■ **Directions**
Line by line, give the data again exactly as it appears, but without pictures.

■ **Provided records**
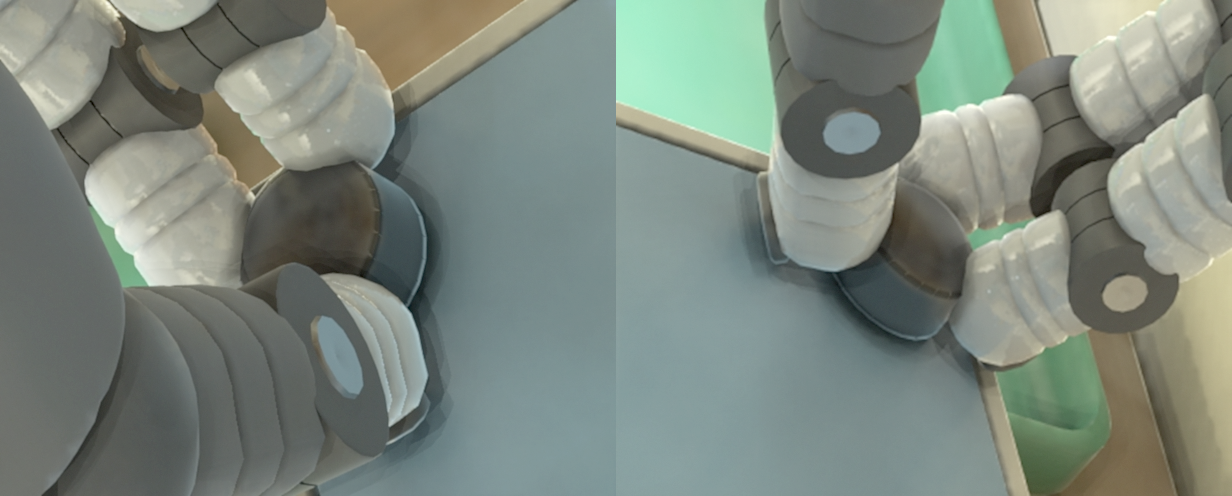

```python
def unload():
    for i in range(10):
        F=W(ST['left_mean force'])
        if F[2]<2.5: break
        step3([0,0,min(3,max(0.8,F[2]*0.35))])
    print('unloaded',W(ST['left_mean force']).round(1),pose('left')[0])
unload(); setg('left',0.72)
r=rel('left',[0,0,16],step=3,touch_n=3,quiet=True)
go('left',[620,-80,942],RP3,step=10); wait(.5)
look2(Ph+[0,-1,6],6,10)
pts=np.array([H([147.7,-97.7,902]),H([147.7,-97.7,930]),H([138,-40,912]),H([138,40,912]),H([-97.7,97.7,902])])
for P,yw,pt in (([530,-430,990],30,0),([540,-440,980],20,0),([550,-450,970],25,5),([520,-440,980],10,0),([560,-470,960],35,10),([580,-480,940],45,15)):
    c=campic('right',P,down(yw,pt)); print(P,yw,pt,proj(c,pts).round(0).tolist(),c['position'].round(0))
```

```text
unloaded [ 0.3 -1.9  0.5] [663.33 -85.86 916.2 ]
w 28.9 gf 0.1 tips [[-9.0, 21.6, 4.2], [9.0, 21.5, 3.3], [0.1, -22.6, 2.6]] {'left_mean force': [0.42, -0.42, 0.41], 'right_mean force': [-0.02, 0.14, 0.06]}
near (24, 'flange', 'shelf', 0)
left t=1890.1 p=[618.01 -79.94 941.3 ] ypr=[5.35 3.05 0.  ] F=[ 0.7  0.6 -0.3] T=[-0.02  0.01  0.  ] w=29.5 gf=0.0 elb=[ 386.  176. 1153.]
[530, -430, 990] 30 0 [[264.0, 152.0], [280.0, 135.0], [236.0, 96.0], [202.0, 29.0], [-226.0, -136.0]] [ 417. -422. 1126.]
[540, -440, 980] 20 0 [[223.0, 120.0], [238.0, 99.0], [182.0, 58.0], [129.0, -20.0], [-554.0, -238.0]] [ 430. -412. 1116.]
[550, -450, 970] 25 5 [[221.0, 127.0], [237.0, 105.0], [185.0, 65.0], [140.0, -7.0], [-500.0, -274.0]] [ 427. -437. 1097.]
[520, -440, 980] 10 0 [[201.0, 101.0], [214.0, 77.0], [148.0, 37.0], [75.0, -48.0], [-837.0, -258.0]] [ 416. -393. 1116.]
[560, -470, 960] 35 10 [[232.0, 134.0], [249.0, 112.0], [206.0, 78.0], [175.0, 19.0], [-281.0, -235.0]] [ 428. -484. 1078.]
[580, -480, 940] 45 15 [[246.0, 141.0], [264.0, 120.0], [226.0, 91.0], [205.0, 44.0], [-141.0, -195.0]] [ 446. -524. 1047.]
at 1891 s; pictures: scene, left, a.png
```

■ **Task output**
```python
def unload():
    for i in range(10):
        F=W(ST['left_mean force'])
        if F[2]<2.5: break
        step3([0,0,min(3,max(0.8,F[2]*0.35))])
    print('unloaded',W(ST['left_mean force']).round(1),pose('left')[0])
unload(); setg('left',0.72)
r=rel('left',[0,0,16],step=3,touch_n=3,quiet=True)
go('left',[620,-80,942],RP3,step=10); wait(.5)
look2(Ph+[0,-1,6],6,10)
pts=np.array([H([147.7,-97.7,902]),H([147.7,-97.7,930]),H([138,-40,912]),H([138,40,912]),H([-97.7,97.7,902])])
for P,yw,pt in (([530,-430,990],30,0),([540,-440,980],20,0),([550,-450,970],25,5),([520,-440,980],10,0),([560,-470,960],35,10),([580,-480,940],45,15)):
    c=campic('right',P,down(yw,pt)); print(P,yw,pt,proj(c,pts).round(0).tolist(),c['position'].round(0))
```

```text
unloaded [ 0.3 -1.9  0.5] [663.33 -85.86 916.2 ]
w 28.9 gf 0.1 tips [[-9.0, 21.6, 4.2], [9.0, 21.5, 3.3], [0.1, -22.6, 2.6]] {'left_mean force': [0.42, -0.42, 0.41], 'right_mean force': [-0.02, 0.14, 0.06]}
near (24, 'flange', 'shelf', 0)
left t=1890.1 p=[618.01 -79.94 941.3 ] ypr=[5.35 3.05 0.  ] F=[ 0.7  0.6 -0.3] T=[-0.02  0.01  0.  ] w=29.5 gf=0.0 elb=[ 386.  176. 1153.]
[530, -430, 990] 30 0 [[264.0, 152.0], [280.0, 135.0], [236.0, 96.0], [202.0, 29.0], [-226.0, -136.0]] [ 417. -422. 1126.]
[540, -440, 980] 20 0 [[223.0, 120.0], [238.0, 99.0], [182.0, 58.0], [129.0, -20.0], [-554.0, -238.0]] [ 430. -412. 1116.]
[550, -450, 970] 25 5 [[221.0, 127.0], [237.0, 105.0], [185.0, 65.0], [140.0, -7.0], [-500.0, -274.0]] [ 427. -437. 1097.]
[520, -440, 980] 10 0 [[201.0, 101.0], [214.0, 77.0], [148.0, 37.0], [75.0, -48.0], [-837.0, -258.0]] [ 416. -393. 1116.]
[560, -470, 960] 35 10 [[232.0, 134.0], [249.0, 112.0], [206.0, 78.0], [175.0, 19.0], [-281.0, -235.0]] [ 428. -484. 1078.]
[580, -480, 940] 45 15 [[246.0, 141.0], [264.0, 120.0], [226.0, 91.0], [205.0, 44.0], [-141.0, -195.0]] [ 446. -524. 1047.]
at 1891 s; pictures: scene, left, a.png
```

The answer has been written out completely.